D. a. Dans son recours, A______ reproche au Ministère public d'avoir omis des éléments factuels déterminants. Des démarches importantes avaient été effectuées en son nom mais à son insu, comme l'enregistrement de C______ SÀRL en tant que titulaire des redevances de ses œuvres. Ces actes avaient eu pour conséquence de le déposséder de revenus significatifs. En outre, pour autant que le supposé "contrat de management" prétendument signé de sa main fût similaire au projet produit avec sa plainte, celui-ci n'accordait aucun droit aux mis en cause sur les redevances. La "rétention" d'informations opérée par ceux-ci l'empêchait d'accéder à des pièces essentielles. Malgré l'absence de fondement contractuel, ils s'étaient accaparés des sommes lui revenant. Le Ministère public accordait à tort une valeur probante aux déclarations de E______ et F______, ces derniers n'ayant produit aucun document pour étayer leurs dires. La vérification de la comptabilité des sociétés aurait permis d'éclairer la situation. Enfin, l'audition des deux précités par la police dépassait les simples vérifications auxquelles le Ministère public pouvait procéder sans ouvrir une instruction. Il n'avait, de surcroît, jamais eu l'occasion d'être entendu pour se déterminer sur les déclarations de ceux-ci.

b. À réception des sûretés, la cause a été gardée à juger sans échange d'écritures, ni débats.

EN DROIT :

1.             Le recours est recevable pour avoir été déposé selon la forme et dans le délai prescrits (art. 385 al. 1 et 396 al. 1 CPP), concerner une ordonnance sujette à recours auprès de la Chambre de céans (art. 393 al. 1 let. a CPP) et émaner du plaignant qui, partie à la procédure (art. 104 al. 1 let. b CPP), a qualité pour agir, ayant un intérêt juridiquement protégé à la modification ou à l'annulation de la décision querellée (art. 382 al. 1 CPP).

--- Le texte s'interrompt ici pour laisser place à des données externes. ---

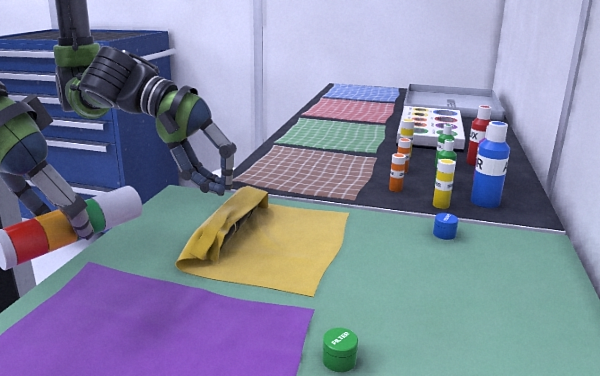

2.             Le recourant semble reprocher au Ministère public d'avoir rendu une ordonnance de non-entrée en matière plutôt que de classement et, dans ce cadre, de ne l'avoir pas entendu préalablement.

2.1. Conformément à l'art. 310 al. 1 let. a CPP, le ministère public rend immédiatement une ordonnance de non-entrée en matière s'il ressort de la dénonciation ou du rapport de police, que les éléments constitutifs de l'infraction ou les conditions à l'ouverture de l'action pénale ne sont manifestement pas réunis.

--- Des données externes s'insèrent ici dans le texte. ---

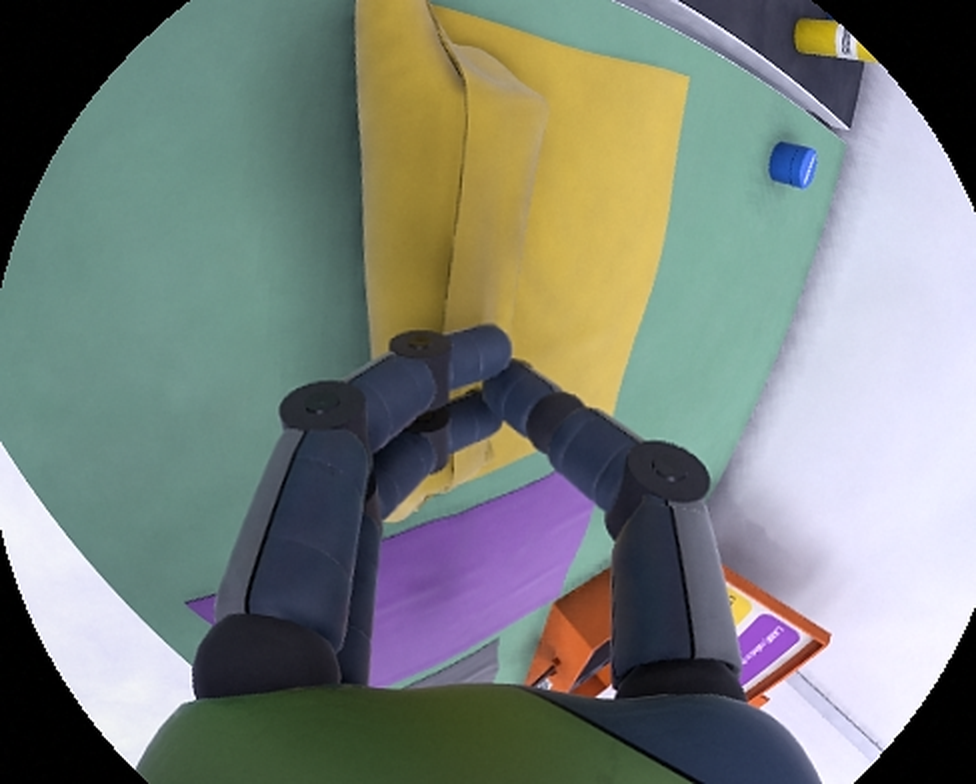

Le terme "immédiatement" indique que l'ordonnance de non-entrée en matière doit être rendue à réception de la dénonciation, de la plainte ou du rapport de police avant qu'il ne soit procédé à de plus amples actes d'enquête et qu'une instruction ne soit ouverte selon l'art. 309 CPP (arrêt du Tribunal fédéral 6B_425/2022 du 15 février 2023 consid. 4.1.1). L'audition du prévenu et de la partie plaignante par la police ne dépasse pas le cadre des investigations policières qui peuvent être effectuées avant que le ministère public n'ouvre une instruction (art. 206 al. 1 CPP; arrêt du Tribunal fédéral 6B_89/2022 du 2 juin 2022 consid. 2.2).

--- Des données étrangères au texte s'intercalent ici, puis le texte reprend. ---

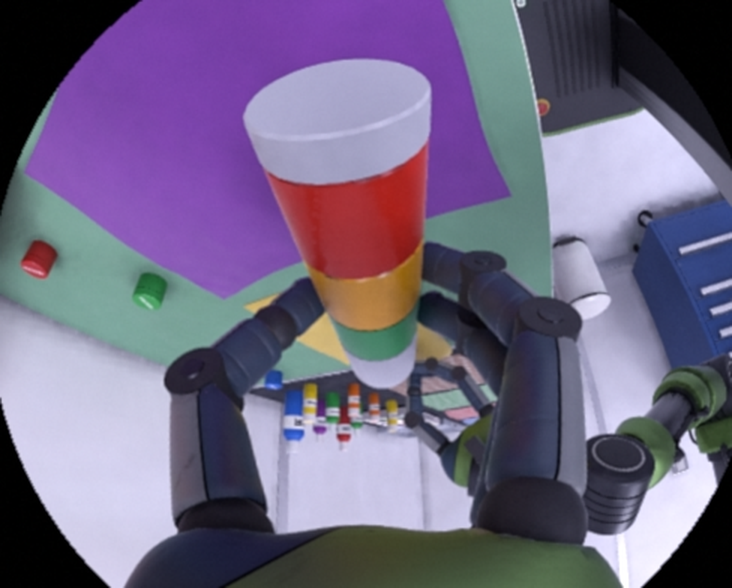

2.2. Avant l'ouverture d'une instruction, y compris en cas d'investigations policières diligentées à titre de complément d'enquête au sens de l'art. 309 al. 2 CPP, les parties ne disposent pas d'un droit de participer à l'administration des preuves (art. 147 al. 1 CPP a contrario). Le droit d'être entendu des parties est en effet assuré, le cas échéant, dans le cadre de la procédure de recours contre l'ordonnance de non-entrée en matière. Ces procédures permettent aux parties de faire valoir tous leurs griefs - formels et matériels - auprès d'une autorité disposant d'une pleine cognition en fait et en droit (arrêt du Tribunal fédéral 7B_372/2024 du 12 juin 2024 consid. 2.2.2).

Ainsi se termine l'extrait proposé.